The plots on this page show estimates for errors on the 21cm power spectrum measured by LOFAR. The datacubes use the foreground simulations of Jelić et al. (2008) and the noise levels from the same paper (52mK for a 1MHz bandwidth at 150MHz for one 'year' [300 hours] of observation with one synthesized beam in one observational window; here we use 0.5MHz channels so the noise on each individual map is √2 times higher than this). The cosmological signal comes from the f250C simulation. All the power spectra shown are for maps convolved with the instrumental response. For these datacubes we model the uv coverage as being the same at all redshifts. Foreground subtraction uses Wp smoothing in the image cubes with λ=0.5. The original datacubes have 256×256×170 points, but these are binned up to 64×64×170 before foreground subtraction and power spectrum estimation. The error estimates come simply from estimating the variance of the variance in the residual cubes. The noise power spectrum is assumed to be known. All the power spectra are measured in slices of the datacube encompassing 16 frequency bins, since this gives a depth comparable to the size of our current cosmological signal simulation and prevents there having been too much evolution.
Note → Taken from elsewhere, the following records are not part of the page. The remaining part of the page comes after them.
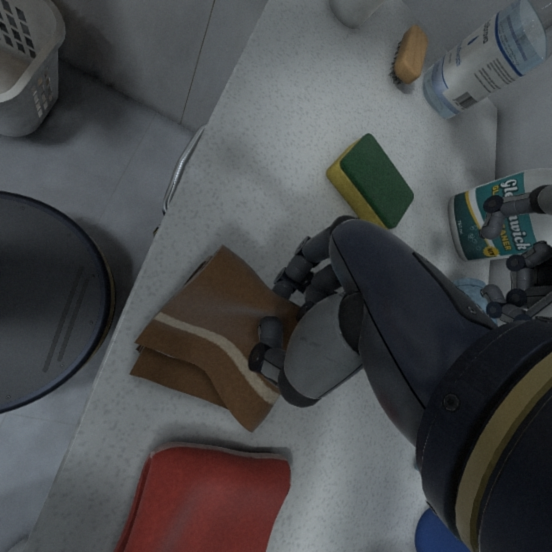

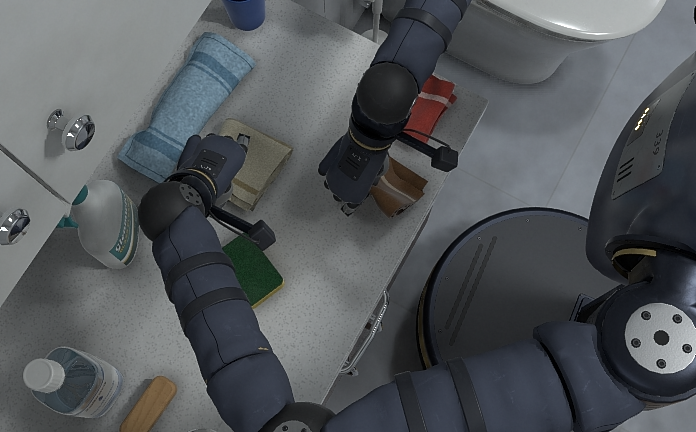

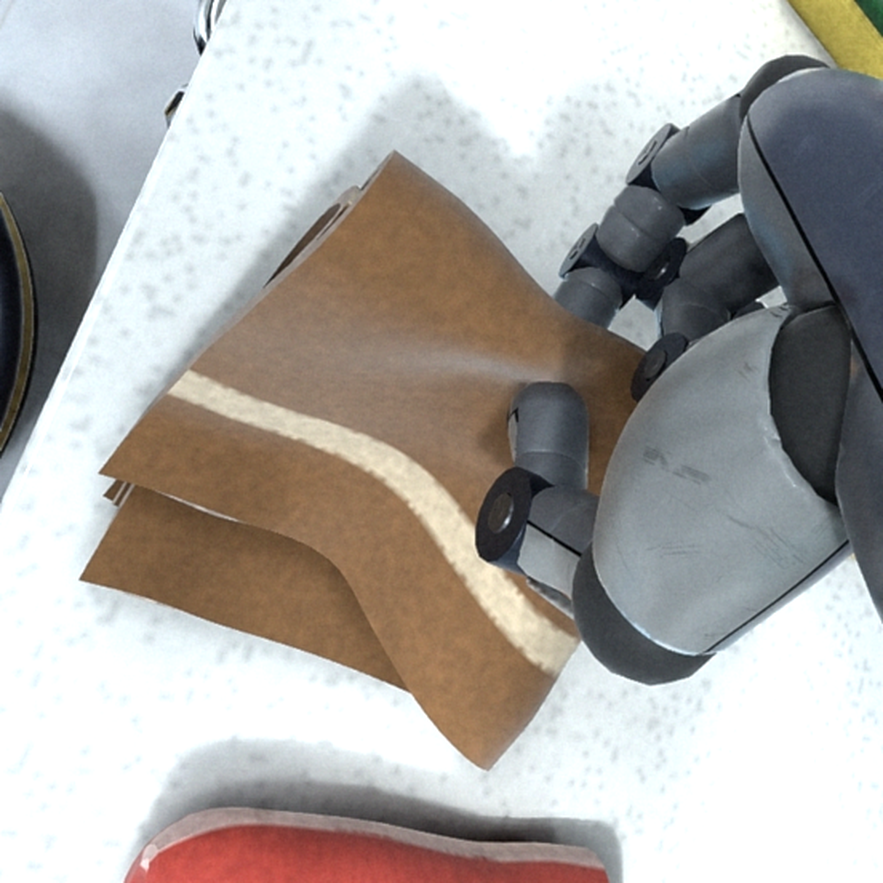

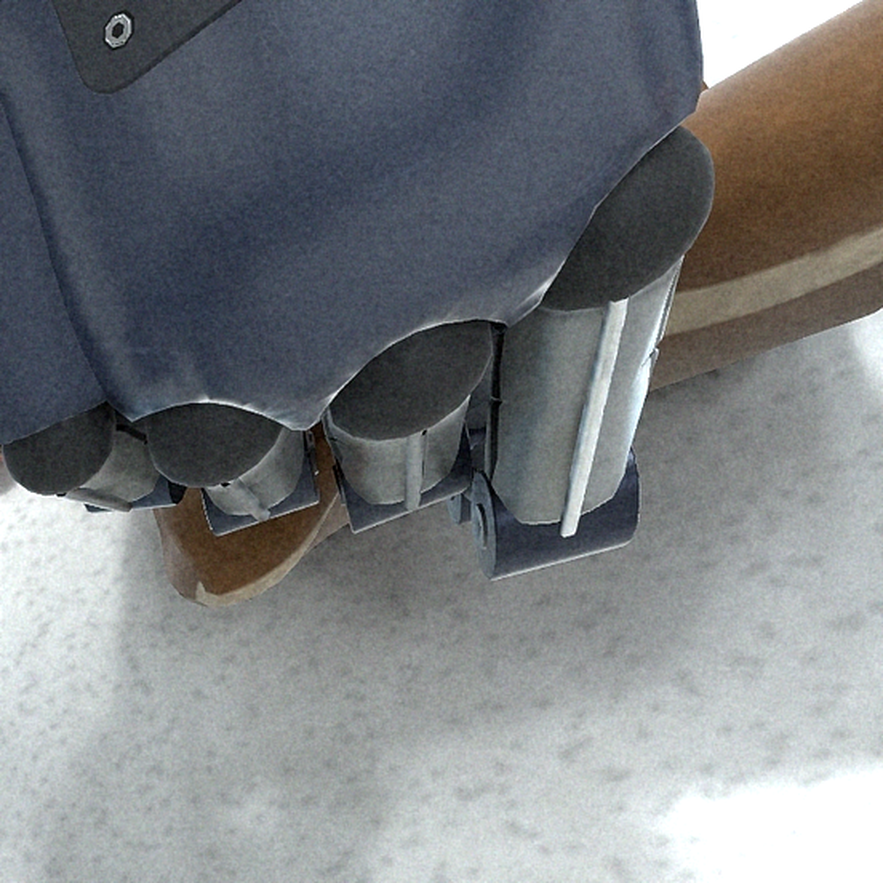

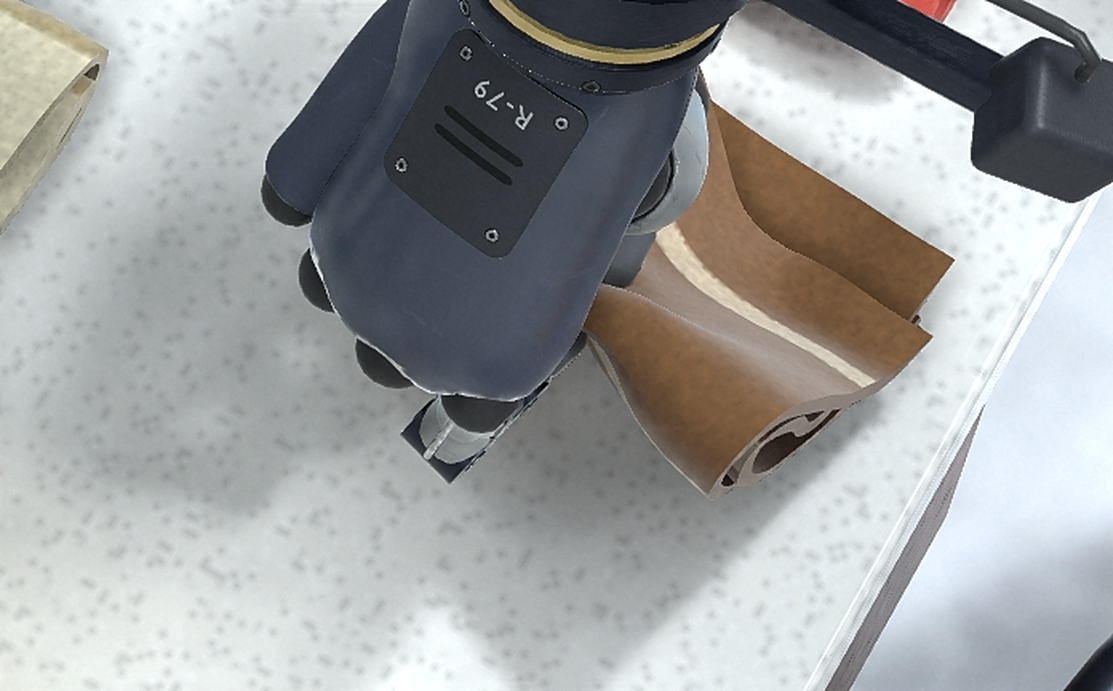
For the 3D power spectrum this simply means measuring the power spectrum in this volume. For the 1D power spectra along the line of sight and the 2D angular power spectrum, we estimate the power spectrum in each line of sight or each image and then average all the power spectra in the slice to give the final estimate. All the power spectra are 'dimensionless' power spectra (not really dimensionless, since they're measured in Kelvin rather than using the dimensionless quantity δ used in cosmology, but they do give the variance per log wavenumber as usual).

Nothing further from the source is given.